- Reign: c. 457
- Born: c. Late 4th century Yemen
- Died: c. 500–504
- 'Abd-Kulāl ibn Muthāwwīb al-Ḥimyarī
- Religion: Christianity (non-trinitarian)

= 'Abd-Kulal =

Regent and governor of Himyar (died c. 500)

Abd-Kulāl al-Ḥimyarī (عبد كلال الحميري), or simply Abdkulāl or Abd-kalal, was a governor of Himyar who lived in the 5th century CE. He was a convert to Nontrinitarianism, but kept his religious beliefs confidential. 'Abd-Kulal also held the power of regent rule temporarily during his time in office.

== Name ==
The historians attested his name as 'Abd-Kulāl ibn Muthāwwīb al-Ḥimyarī. The first part of his name is sometimes romanized as 'Abdkulāl or 'Abd-kalal. As for his epithet, he was said to have been from the Dhu Harith tribe, rendering his full name as 'Abd-Kulāl ibn Muthāwwīb Dhū Harīth al-Ḥimyarī. However, he has also been attributed to being from the tribe of Dhū Rūayn. Ibn Hisham narrates that he was named 'Abd-Kulal ibn Yanuf.

== Reign ==
After the death of Sharhabil Ya'fur, the royal power was unstable as all the Himyarite princes were too young to rule except for Sharhabil Yakkuf who was suffering from mental issues. 'Abd-Kulal took the royal power out of fear that it would be usurped by outsiders of non-royal lineage. His reign was generally a peaceful one, and he was not fond of leading invasions and conquests.

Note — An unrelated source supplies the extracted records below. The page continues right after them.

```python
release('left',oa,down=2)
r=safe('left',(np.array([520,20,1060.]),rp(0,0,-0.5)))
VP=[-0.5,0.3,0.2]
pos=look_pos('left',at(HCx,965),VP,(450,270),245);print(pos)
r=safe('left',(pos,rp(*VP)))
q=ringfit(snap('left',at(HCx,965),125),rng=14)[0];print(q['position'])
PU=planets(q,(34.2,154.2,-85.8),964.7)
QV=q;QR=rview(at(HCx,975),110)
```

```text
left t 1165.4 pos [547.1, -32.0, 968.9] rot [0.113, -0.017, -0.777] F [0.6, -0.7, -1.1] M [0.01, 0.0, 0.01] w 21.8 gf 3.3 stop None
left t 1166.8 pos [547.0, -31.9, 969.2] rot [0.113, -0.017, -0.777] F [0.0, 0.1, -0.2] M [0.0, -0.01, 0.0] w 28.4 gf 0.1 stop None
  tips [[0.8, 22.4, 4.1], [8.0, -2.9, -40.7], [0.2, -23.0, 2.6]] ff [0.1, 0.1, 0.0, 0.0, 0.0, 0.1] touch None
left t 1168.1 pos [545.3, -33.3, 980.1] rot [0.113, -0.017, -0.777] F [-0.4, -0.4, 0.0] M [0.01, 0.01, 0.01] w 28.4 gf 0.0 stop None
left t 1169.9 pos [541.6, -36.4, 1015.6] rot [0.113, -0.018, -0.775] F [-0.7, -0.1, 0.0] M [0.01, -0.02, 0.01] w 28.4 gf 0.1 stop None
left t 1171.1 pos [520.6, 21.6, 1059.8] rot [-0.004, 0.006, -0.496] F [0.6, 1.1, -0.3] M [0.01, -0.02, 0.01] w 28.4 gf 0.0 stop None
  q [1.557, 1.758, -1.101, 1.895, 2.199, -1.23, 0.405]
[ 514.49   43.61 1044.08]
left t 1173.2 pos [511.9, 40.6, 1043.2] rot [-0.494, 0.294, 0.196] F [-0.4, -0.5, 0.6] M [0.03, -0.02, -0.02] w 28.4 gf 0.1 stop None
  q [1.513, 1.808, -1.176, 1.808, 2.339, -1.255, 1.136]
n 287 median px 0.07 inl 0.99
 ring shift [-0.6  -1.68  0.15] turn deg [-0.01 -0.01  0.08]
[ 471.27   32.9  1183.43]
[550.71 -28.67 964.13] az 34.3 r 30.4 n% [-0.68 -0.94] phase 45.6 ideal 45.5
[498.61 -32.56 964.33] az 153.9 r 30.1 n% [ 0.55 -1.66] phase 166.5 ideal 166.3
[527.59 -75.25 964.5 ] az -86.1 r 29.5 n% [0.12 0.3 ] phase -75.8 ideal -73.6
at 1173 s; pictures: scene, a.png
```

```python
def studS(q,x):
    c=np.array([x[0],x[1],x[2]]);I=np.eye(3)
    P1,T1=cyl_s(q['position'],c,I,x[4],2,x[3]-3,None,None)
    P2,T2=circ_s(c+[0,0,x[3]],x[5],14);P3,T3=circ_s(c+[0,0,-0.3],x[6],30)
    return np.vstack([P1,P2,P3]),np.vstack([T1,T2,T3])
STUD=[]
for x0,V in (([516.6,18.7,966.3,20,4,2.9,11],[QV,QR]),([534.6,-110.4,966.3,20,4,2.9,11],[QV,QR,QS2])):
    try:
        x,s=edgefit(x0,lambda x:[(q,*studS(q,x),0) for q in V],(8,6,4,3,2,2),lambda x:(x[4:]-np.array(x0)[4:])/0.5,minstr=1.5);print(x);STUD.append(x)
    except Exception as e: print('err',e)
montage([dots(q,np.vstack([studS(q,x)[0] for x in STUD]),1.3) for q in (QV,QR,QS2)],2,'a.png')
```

'Abd-Kulal also built a residence for himself and his wife around the year 463 CE, which is attested in archaeological inscriptions dating to approximately that year.

== Family ==
Based on the inscriptions, 'Abd-Kulal had two sons named Hanim and Ha'll (attested in inscriptions as Hn'm and Hʿll). The first Christian ruler of Himyar, Marthad'ilan Yanuf is also identified as being one of his sons, with the full name Marthad ibn 'Abd-Kulal al-Himyari.

== Religion ==
In the inscriptions, 'Abd-Kulal can be seen praising the god Rahmanan, which shows he believed in a form of monotheism. Muslim historians like al-Tabari and Jawad Ali stated that 'Abd-Kulal was a convert to a form of non-trinitarian Christianity. He concealed his faith; Tabari states that it was because his teacher had been killed for being a Christian while Said al-Andalusi narrates that it was to prevent Yemen from being invaded by Shapur II, who had raided some Byzantine cities out of hatred for Christianity.